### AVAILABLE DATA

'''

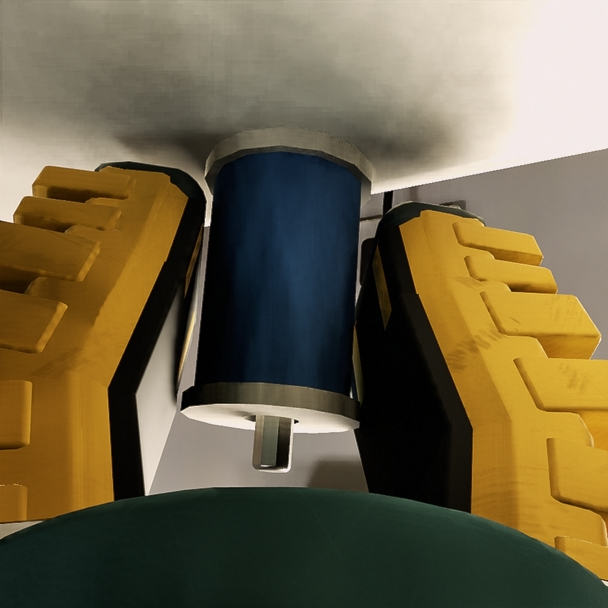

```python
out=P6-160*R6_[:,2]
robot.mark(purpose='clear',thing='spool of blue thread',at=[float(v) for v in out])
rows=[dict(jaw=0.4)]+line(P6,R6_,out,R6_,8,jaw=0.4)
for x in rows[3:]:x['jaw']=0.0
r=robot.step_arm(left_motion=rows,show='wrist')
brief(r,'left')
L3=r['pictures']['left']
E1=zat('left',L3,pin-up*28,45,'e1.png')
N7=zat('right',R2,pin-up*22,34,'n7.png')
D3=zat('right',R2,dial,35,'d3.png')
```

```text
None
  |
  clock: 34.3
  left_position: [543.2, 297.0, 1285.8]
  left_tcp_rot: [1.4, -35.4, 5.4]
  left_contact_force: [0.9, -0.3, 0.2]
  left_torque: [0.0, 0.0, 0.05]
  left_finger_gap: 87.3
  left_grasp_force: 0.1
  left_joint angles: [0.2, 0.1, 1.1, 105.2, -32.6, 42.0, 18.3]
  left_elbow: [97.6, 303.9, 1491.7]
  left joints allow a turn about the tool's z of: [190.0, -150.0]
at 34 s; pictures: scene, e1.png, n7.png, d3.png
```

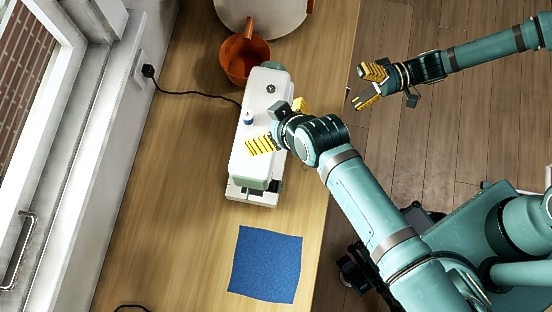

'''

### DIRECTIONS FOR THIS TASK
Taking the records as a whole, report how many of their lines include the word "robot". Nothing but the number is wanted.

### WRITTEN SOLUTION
2